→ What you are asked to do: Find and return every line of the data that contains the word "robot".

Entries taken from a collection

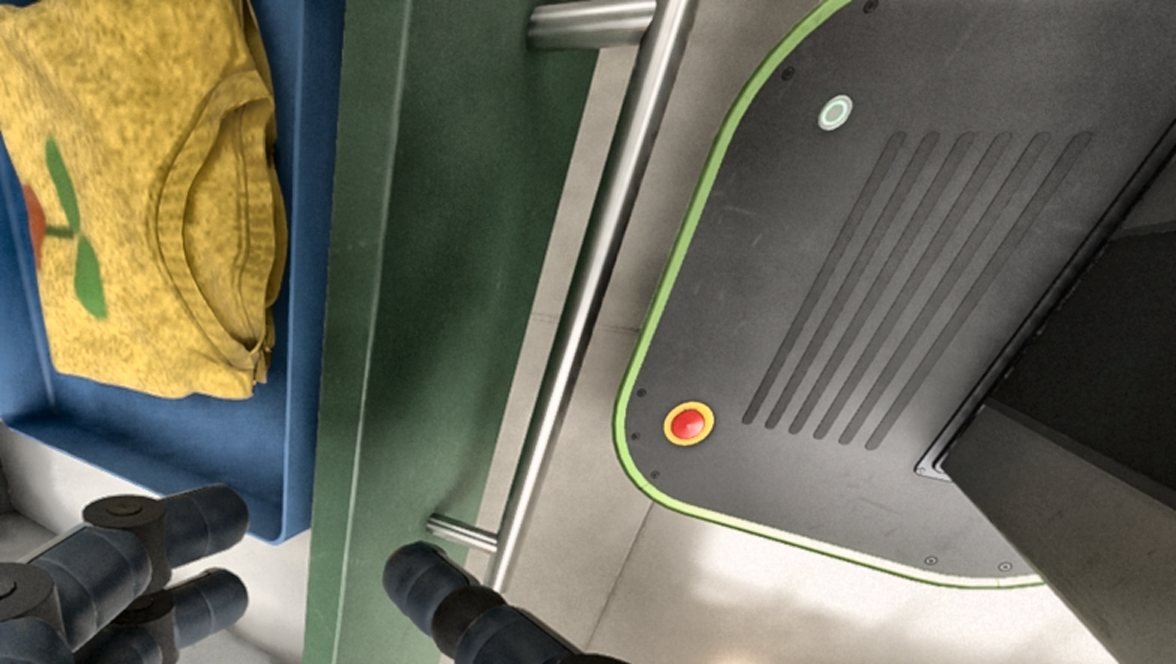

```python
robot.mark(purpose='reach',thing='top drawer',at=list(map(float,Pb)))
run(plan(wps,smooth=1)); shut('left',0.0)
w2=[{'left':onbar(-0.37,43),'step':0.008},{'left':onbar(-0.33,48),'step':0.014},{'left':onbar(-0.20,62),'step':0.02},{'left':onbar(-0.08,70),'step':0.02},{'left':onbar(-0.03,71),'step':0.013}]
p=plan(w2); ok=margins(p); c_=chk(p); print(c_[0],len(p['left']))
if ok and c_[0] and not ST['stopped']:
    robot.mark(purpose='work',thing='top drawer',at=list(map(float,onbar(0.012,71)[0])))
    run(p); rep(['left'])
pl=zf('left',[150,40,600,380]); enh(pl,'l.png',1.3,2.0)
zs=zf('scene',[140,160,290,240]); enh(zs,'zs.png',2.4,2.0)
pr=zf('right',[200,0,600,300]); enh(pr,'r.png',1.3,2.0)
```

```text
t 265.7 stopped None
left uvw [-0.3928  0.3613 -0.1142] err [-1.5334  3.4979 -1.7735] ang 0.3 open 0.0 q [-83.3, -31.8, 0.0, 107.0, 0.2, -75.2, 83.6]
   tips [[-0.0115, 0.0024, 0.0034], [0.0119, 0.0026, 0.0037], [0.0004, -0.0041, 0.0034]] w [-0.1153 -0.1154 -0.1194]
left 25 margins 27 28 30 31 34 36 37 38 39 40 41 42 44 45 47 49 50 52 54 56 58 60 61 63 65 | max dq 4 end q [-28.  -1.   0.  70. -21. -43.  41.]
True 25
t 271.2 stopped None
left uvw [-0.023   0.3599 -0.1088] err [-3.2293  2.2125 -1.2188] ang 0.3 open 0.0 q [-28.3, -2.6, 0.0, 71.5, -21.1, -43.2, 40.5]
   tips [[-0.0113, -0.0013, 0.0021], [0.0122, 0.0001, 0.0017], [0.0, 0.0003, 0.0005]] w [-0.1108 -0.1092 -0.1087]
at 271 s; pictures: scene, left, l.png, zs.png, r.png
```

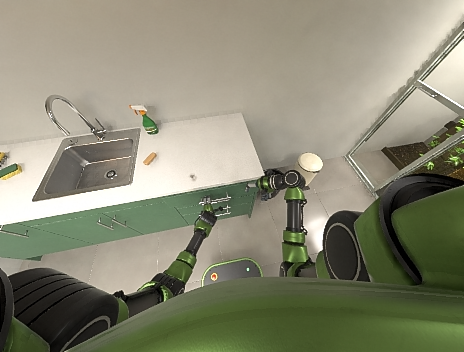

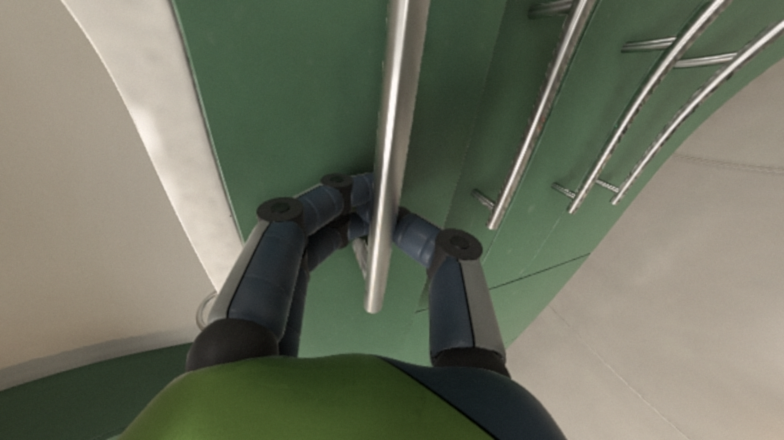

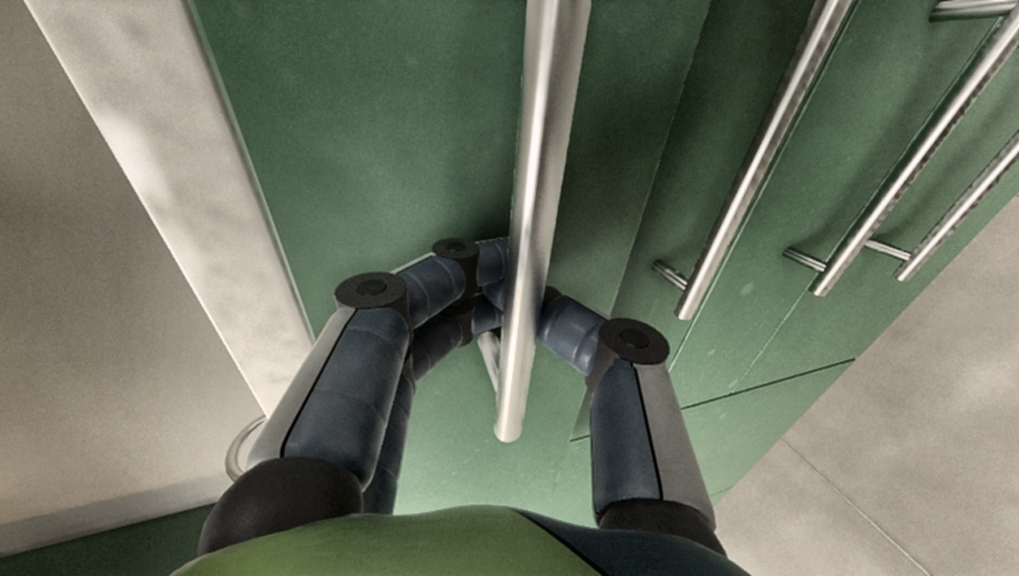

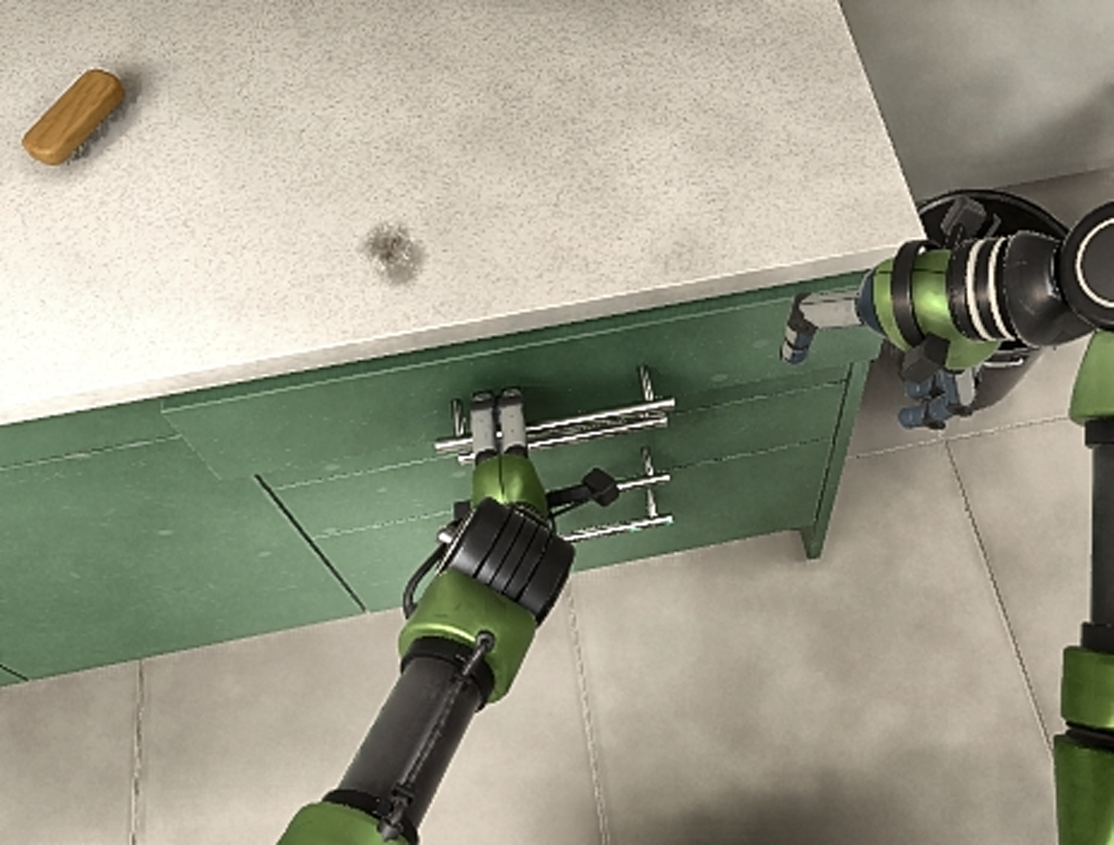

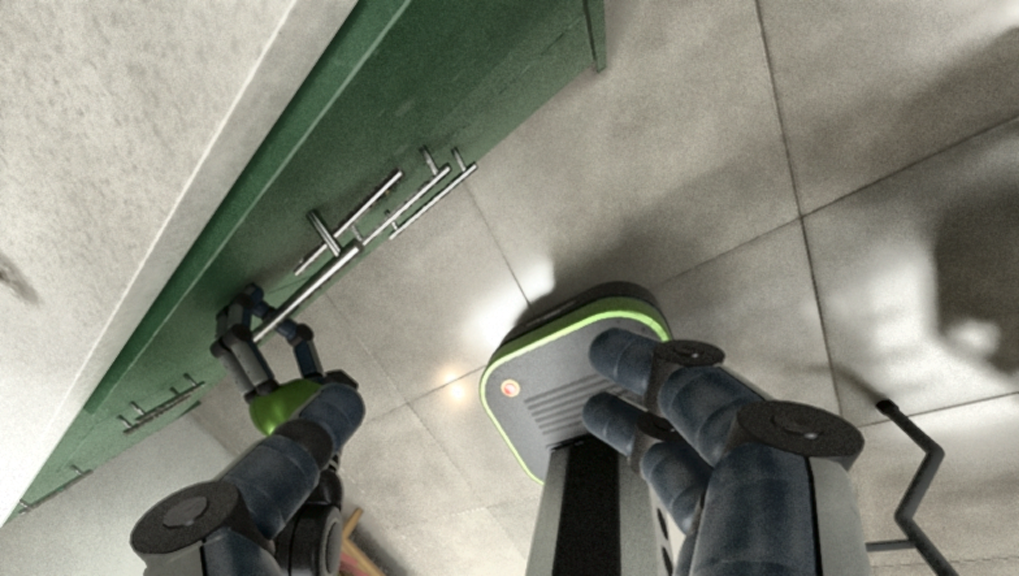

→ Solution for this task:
robot.mark(purpose='reach',thing='top drawer',at=list(map(float,Pb)))
    robot.mark(purpose='work',thing='top drawer',at=list(map(float,onbar(0.012,71)[0])))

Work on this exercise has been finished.